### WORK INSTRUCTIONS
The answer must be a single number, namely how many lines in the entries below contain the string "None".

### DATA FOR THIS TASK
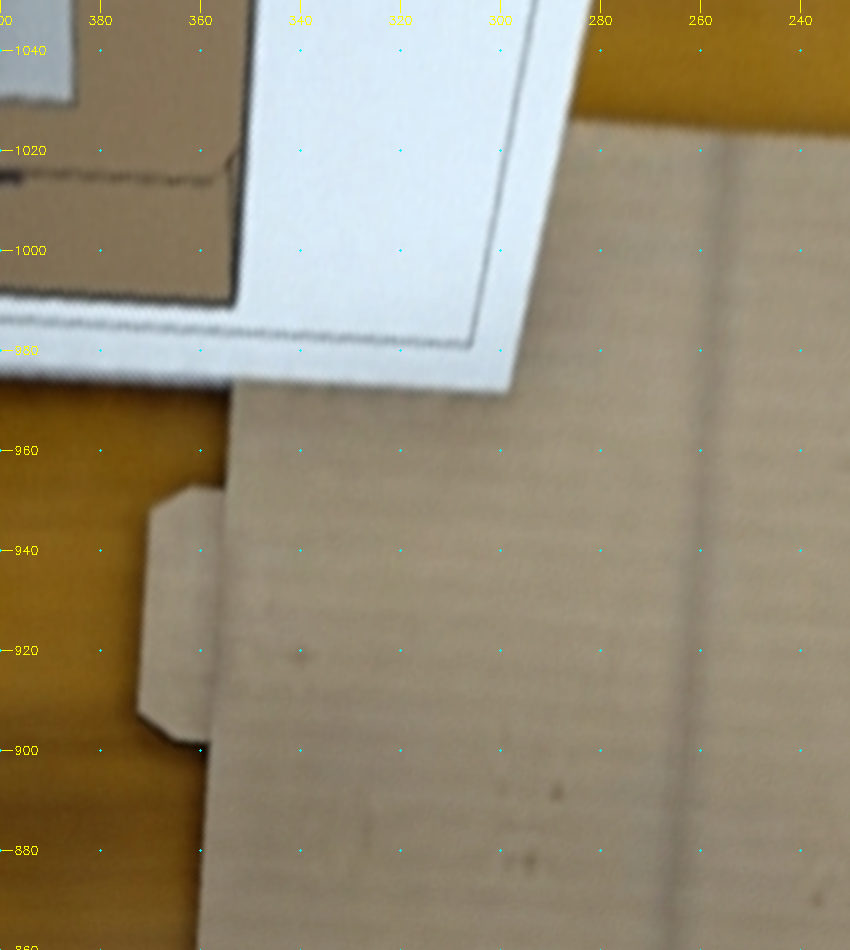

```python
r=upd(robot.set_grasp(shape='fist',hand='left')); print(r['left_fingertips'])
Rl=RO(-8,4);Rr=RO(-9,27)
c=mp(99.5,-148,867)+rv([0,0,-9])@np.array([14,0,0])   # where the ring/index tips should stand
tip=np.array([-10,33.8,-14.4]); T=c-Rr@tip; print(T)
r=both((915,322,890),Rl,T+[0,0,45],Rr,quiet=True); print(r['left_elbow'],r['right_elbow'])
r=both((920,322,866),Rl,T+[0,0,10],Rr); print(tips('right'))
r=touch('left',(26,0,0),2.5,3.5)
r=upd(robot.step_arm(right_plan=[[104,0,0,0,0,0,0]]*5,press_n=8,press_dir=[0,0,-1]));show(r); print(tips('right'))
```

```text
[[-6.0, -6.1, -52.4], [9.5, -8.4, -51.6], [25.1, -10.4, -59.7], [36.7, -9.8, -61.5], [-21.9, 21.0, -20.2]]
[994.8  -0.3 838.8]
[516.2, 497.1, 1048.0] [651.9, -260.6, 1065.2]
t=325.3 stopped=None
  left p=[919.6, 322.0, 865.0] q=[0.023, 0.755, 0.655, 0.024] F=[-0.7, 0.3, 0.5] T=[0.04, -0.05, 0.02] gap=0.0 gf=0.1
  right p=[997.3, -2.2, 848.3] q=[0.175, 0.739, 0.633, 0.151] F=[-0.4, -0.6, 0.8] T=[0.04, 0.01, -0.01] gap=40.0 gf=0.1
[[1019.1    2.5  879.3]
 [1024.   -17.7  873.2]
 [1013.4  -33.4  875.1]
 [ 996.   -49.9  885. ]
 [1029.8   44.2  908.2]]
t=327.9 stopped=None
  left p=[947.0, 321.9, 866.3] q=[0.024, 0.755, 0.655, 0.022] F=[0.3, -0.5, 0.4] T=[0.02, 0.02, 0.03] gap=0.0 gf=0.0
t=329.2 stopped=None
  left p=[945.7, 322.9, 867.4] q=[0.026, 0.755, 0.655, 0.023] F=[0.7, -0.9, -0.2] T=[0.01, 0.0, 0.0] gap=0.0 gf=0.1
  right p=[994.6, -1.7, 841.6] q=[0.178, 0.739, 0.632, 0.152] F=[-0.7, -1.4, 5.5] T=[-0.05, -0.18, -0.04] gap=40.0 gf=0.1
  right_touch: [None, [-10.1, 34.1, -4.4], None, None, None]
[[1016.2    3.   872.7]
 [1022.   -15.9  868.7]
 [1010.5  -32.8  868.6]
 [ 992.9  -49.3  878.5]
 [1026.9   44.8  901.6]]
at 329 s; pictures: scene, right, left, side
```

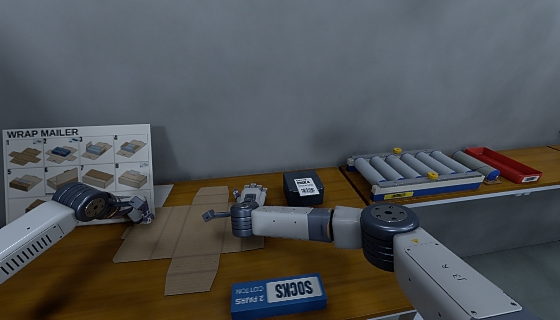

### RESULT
4